Level 6: Hardware — When the Problem Isn’t Your Network at All
Check if your PC is actually the problem
Sometimes what feels like high ping is nothing to do with your network. If your CPU or GPU is running at 99% during a match, your game will stutter and feel completely laggy even with a perfect connection. Open Task Manager while gaming and keep an eye on your hardware usage. If something is maxed out, that is a performance problem — and no amount of DNS tweaking or router settings will fix it.
RAM speed is more relevant than most people think
Faster RAM genuinely reduces input lag in fast-paced shooters. Games like Valorant and Overwatch are noticeably more responsive on faster memory. If you’re running DDR4 at 2400MHz, bumping up to 3200MHz or 3600MHz is one of the better value hardware upgrades you can make specifically for competitive gaming.
Get a proper monitor
If you’re playing competitive games on a 60Hz monitor, you are genuinely capping how responsive your setup can feel regardless of how low your ping is. A 144Hz monitor cuts the display delay to under 7ms compared to 16ms on 60Hz. Combined with a solid low-ping connection, a high refresh rate monitor is one of the single biggest improvements you can make to how your game actually feels to play.

How to Reduce Ping – Your Full Checklist
Here’s the priority order. Fix them one by one and test with Speedtest.net or your game’s built-in connection diagnostics after each step:
1 — Plug in an Ethernet cable. Fixes most ping problems instantly.
2 — Pick your server region manually. Never trust auto-select.
3 — Close background bandwidth hogs. Nothing should compete while you’re gaming.
4 — Enable QoS on your router. Gaming packets get the fast lane.

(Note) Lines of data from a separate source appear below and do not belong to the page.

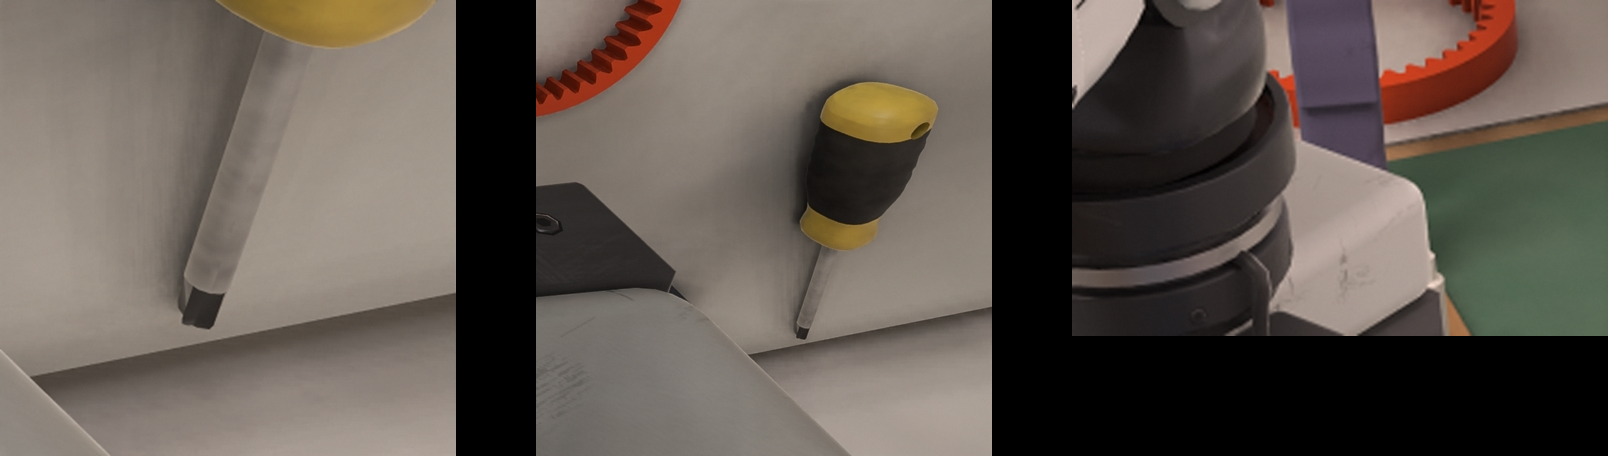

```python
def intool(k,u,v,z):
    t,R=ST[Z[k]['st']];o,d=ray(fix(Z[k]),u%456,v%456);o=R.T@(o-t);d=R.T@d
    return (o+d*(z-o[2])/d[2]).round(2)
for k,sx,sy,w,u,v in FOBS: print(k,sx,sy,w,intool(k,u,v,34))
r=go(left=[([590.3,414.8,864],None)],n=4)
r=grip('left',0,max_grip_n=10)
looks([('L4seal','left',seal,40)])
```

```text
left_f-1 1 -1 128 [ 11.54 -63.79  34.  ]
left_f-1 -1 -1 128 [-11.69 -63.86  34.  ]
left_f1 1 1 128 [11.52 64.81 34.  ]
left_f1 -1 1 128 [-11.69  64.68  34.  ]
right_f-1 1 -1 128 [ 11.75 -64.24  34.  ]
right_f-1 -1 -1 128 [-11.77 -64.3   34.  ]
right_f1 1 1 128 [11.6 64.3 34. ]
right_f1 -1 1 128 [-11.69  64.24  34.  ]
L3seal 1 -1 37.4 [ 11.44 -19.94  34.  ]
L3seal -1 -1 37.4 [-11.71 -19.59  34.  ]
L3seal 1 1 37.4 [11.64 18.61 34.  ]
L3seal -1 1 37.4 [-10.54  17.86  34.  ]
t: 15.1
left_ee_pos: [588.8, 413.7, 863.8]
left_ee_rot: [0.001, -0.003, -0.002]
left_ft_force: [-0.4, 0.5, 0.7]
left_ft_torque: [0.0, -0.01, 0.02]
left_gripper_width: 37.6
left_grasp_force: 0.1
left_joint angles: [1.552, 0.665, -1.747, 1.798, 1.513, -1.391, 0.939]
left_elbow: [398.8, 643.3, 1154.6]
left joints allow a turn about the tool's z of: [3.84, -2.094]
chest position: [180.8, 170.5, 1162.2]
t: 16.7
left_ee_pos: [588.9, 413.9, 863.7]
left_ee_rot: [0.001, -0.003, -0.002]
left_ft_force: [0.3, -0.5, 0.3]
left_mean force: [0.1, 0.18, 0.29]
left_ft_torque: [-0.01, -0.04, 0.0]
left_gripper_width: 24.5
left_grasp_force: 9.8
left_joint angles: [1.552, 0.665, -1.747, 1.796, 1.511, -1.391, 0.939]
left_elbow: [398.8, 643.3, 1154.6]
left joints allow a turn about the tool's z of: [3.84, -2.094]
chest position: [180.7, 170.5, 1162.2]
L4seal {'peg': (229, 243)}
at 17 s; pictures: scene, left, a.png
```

5 — Disable power saving on your network adapter. Stop Windows throttling your own hardware.
6 — Run a network stack reset. Clears corrupted entries and stale cached data.
7 — Switch to Cloudflare or Google DNS. Faster server resolution every time.
8 — Test a GPN if routing is your issue. For persistent high ping to specific game servers.
9 — Check your hardware usage. Make sure your CPU and GPU aren’t the actual culprit.
The honest truth about how to reduce ping is that there’s rarely one single magic fix. It’s almost always a combination of several small improvements stacking on top of each other. Work through the list, test as you go, and you’ll almost certainly end up with a noticeably faster and more stable connection than you started with.
Now sort your ping out and go win something.